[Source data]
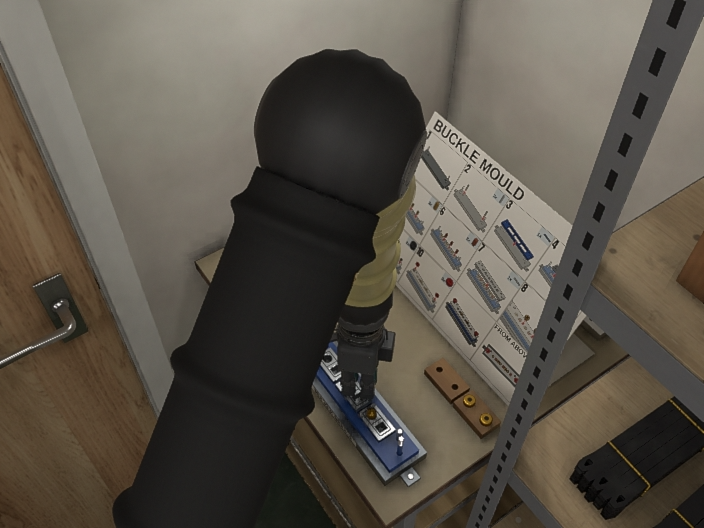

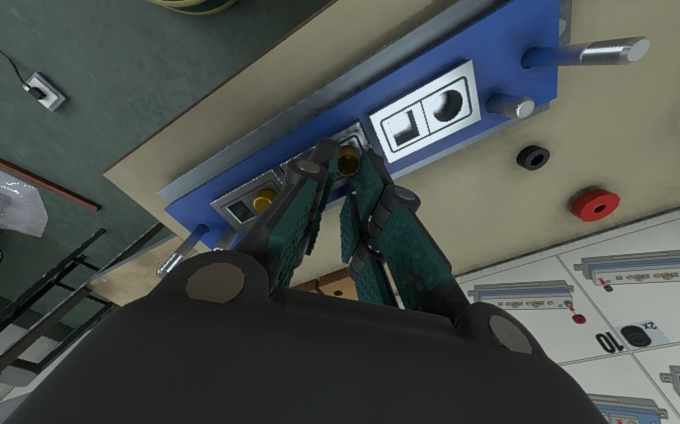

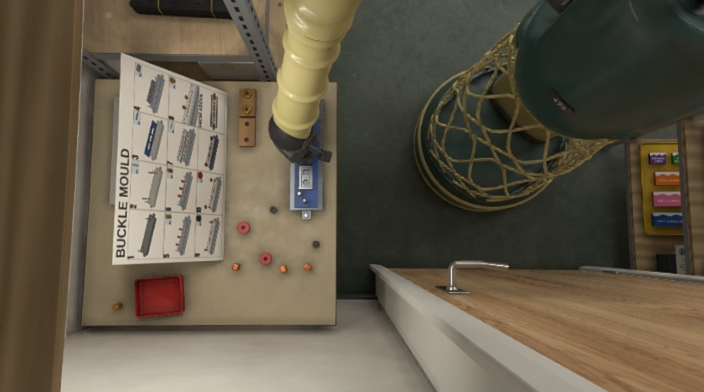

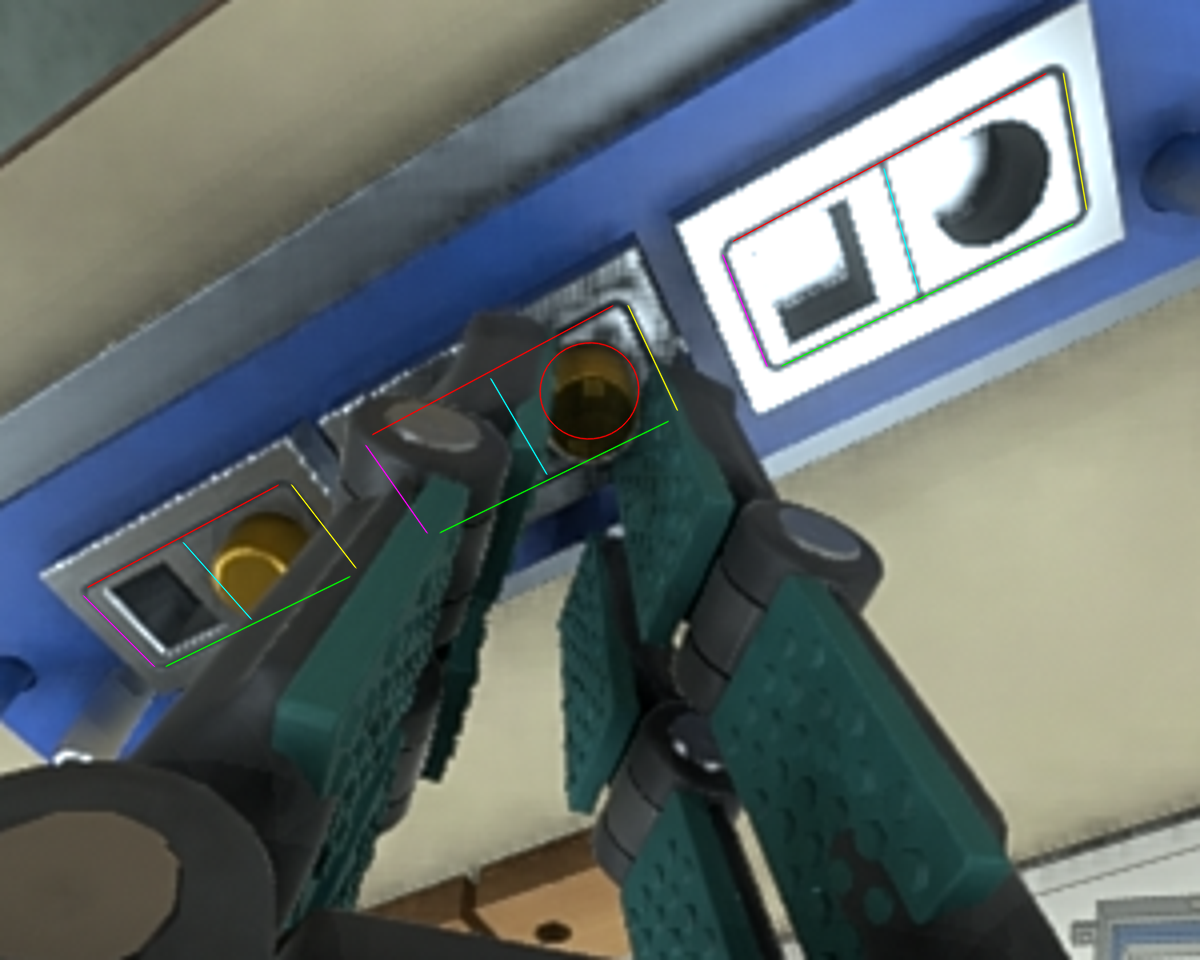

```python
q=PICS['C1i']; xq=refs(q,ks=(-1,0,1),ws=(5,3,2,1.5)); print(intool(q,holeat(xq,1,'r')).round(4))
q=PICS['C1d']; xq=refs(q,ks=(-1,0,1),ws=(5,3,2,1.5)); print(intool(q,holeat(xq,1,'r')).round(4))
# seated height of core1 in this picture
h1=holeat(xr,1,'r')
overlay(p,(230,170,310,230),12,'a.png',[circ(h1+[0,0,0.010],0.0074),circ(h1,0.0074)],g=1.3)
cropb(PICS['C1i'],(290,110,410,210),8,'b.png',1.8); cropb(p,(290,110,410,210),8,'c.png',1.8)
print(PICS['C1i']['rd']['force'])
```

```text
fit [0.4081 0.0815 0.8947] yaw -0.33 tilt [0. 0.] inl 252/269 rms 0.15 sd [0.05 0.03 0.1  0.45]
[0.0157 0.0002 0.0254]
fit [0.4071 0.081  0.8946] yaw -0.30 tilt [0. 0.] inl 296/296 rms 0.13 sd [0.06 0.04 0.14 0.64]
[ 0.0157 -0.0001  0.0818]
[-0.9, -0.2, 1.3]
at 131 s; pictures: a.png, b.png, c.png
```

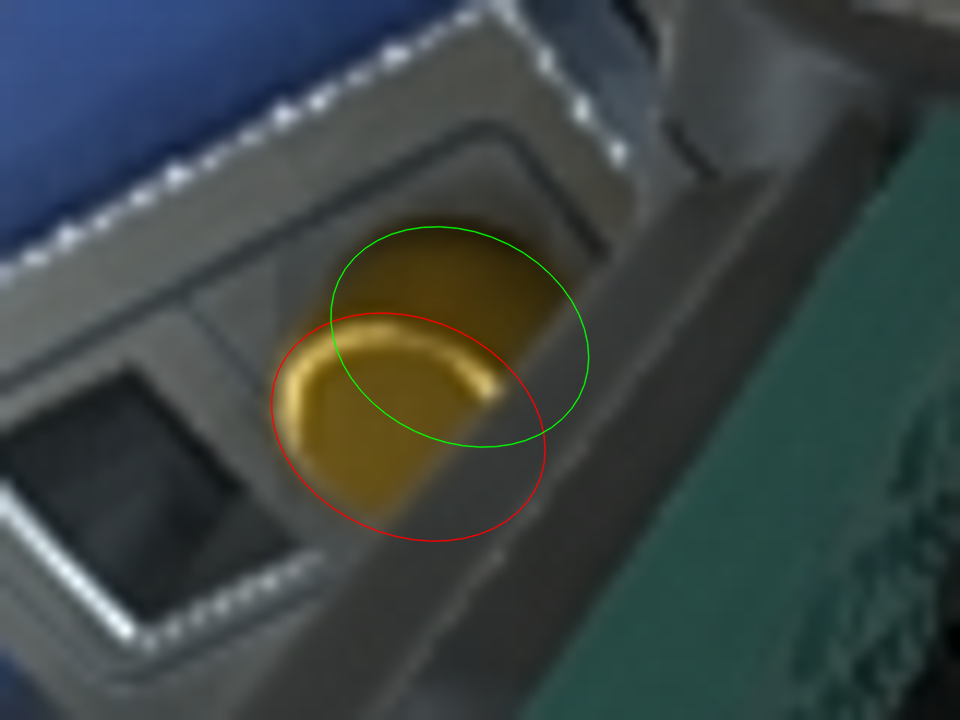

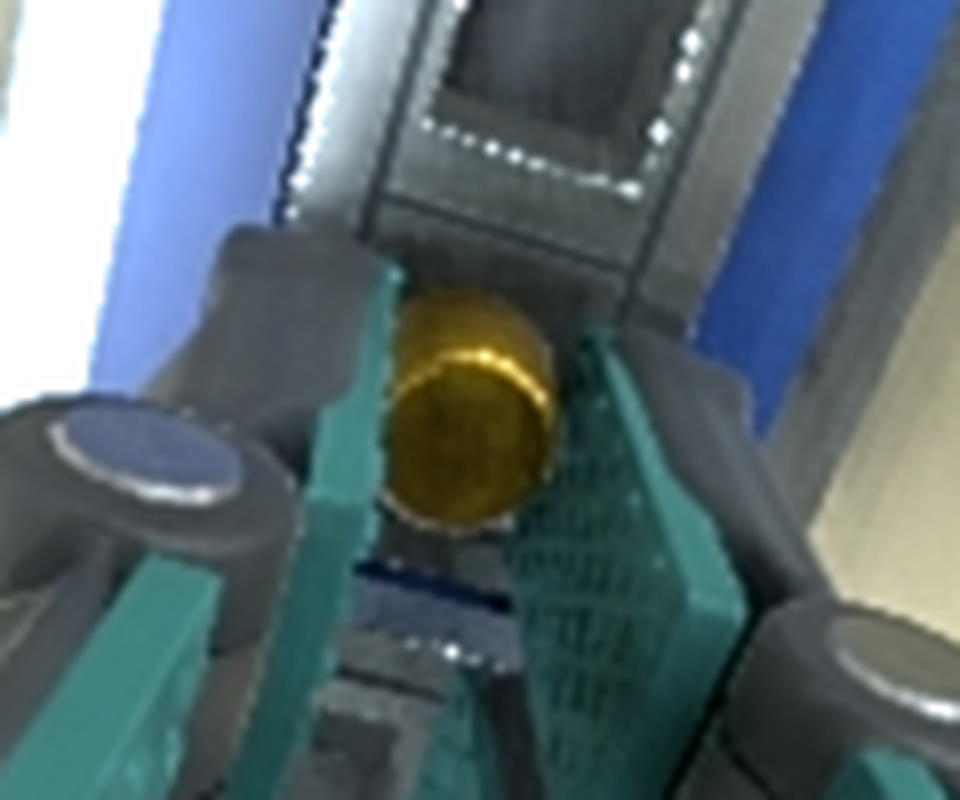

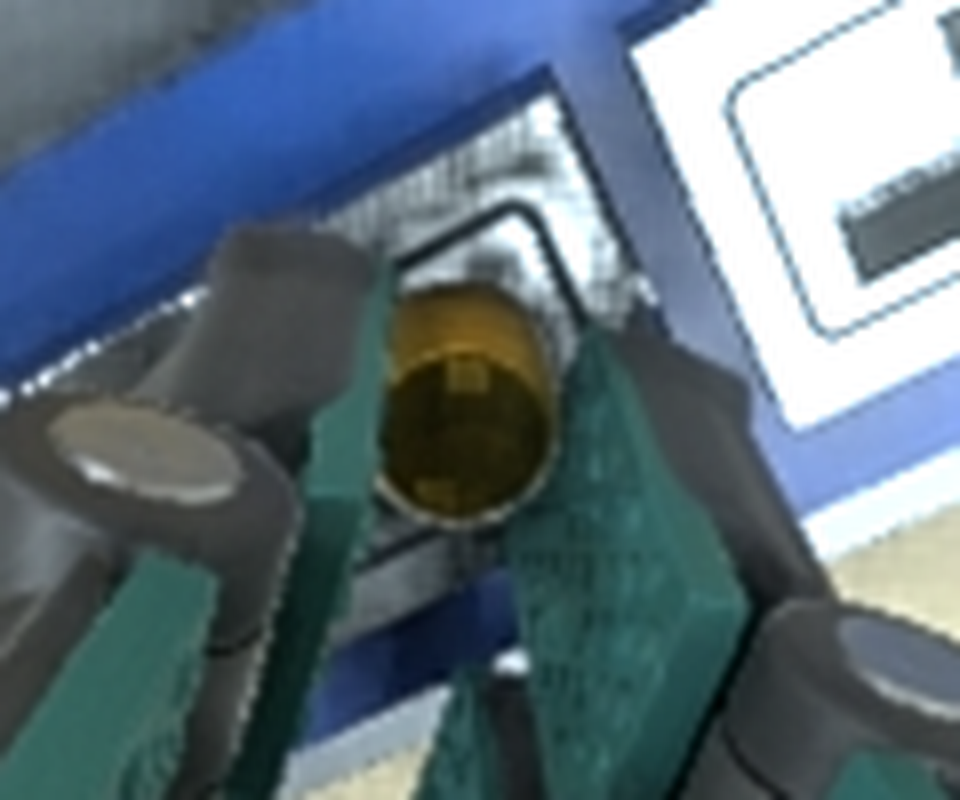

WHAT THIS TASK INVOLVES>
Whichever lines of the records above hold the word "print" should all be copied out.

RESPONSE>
q=PICS['C1i']; xq=refs(q,ks=(-1,0,1),ws=(5,3,2,1.5)); print(intool(q,holeat(xq,1,'r')).round(4))
q=PICS['C1d']; xq=refs(q,ks=(-1,0,1),ws=(5,3,2,1.5)); print(intool(q,holeat(xq,1,'r')).round(4))
print(PICS['C1i']['rd']['force'])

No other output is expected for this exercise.